A l'inverse, voici les métiers les moins menacés par le fléau de la robotisation: les commerçants, les agents de police, les professeurs de cours technique et de pratique professionnelle (enseignement secondaire),  les traducteurs, les professions intermédiaires, les institueurs, les électriciens du bâtiment.

L'étude montre par ailleurs que les travailleurs frontaliers ont une probabilité plus forte d'être touchés par la robotisation. Au total, 56% du total des emplois frontaliers seraient menacés par les robots.

Faire évoluer les métiers

Faut-il avoir peur de ces résultats? Non!, affirme la banque ING. "Loin d'être une menace ces résultats ne sont pas neufs, car le progrès technique s'est toujours accompagné d'une transformation des métiers", souligne Philippe Ledent, senior economist ING.  "Les révolutions technologiques sont une opportunité majeure pour générer des gains de productivité et développer de nouvelles expertises à exporter", ajoute-t-il.

La robotisation pourrait aussi permettre de compenser  le manque de travailleurs lié au vieillissement de la population. Toutefois, le phénomène de robotisation est un défi majeur en matière d'éducation, notamment pour mieux faire correspondre les formations aux métiers de demain.

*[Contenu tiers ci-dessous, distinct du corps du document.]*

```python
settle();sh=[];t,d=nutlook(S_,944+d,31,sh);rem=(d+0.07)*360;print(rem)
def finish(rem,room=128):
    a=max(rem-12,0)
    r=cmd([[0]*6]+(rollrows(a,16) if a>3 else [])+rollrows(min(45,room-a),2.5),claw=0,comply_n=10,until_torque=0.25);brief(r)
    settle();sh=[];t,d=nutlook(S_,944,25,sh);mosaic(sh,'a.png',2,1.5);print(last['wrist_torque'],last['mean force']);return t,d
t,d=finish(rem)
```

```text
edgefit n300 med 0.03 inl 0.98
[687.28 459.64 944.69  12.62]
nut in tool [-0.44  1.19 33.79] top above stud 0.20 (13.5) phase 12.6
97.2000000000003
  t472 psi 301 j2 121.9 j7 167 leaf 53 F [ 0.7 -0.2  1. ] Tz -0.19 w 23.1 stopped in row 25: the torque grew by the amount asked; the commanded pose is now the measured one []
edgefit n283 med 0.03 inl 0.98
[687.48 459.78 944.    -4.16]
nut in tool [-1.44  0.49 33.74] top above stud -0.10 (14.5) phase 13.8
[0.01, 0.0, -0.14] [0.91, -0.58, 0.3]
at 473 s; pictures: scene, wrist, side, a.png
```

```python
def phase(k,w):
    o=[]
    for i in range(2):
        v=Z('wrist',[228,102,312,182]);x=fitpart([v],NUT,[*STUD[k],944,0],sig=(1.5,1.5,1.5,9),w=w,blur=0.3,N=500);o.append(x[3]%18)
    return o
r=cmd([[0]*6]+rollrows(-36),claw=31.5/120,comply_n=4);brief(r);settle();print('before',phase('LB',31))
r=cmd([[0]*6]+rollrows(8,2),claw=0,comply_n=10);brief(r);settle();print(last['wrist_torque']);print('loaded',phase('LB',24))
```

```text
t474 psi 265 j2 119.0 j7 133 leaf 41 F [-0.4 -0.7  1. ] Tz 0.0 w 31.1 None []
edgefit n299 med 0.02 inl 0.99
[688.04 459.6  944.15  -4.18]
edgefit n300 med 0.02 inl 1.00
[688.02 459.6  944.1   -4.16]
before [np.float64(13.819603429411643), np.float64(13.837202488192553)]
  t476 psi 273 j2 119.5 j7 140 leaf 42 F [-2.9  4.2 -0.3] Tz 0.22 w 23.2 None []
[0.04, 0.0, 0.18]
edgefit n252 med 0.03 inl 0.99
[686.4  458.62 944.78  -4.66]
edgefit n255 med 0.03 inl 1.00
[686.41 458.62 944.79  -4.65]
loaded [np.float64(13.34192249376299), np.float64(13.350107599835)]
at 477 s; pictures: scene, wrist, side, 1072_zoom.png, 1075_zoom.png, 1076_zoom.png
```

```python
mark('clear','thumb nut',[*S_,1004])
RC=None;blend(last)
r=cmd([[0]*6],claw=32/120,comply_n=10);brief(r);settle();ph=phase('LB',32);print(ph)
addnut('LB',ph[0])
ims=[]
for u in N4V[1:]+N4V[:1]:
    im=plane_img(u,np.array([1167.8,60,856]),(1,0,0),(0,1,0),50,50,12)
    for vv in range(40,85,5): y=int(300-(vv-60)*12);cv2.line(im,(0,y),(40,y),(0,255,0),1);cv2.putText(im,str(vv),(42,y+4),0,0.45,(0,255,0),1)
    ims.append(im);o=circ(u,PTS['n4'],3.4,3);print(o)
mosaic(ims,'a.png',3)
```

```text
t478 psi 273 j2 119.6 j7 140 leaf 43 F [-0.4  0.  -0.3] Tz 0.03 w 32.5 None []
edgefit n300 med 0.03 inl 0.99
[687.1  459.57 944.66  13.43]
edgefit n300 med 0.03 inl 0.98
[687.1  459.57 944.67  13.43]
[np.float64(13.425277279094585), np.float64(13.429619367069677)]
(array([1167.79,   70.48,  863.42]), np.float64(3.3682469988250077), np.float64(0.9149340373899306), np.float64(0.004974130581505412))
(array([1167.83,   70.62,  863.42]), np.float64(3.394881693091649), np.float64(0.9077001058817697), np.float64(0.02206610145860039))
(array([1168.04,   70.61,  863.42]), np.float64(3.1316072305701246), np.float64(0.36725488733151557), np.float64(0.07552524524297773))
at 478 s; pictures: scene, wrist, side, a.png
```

L'avenir de la robotique au Luxembourg

Qu'en est-il de l'avenir de la robotique au Luxembourg? L'Université du Luxembourg a mené plusieurs projets de recherche dans ce domaine. Les plus connus sont "CoPAInS" (Conviviality and Privacy in Smart Homes) et "CoRobots - MUDAM Luxembourg", un projet de l'Interdisciplinary Center for ICT Securtity, Reliability and Trust (SnT) en collaboration avec la Ville de Luxembourg (voir vidéo).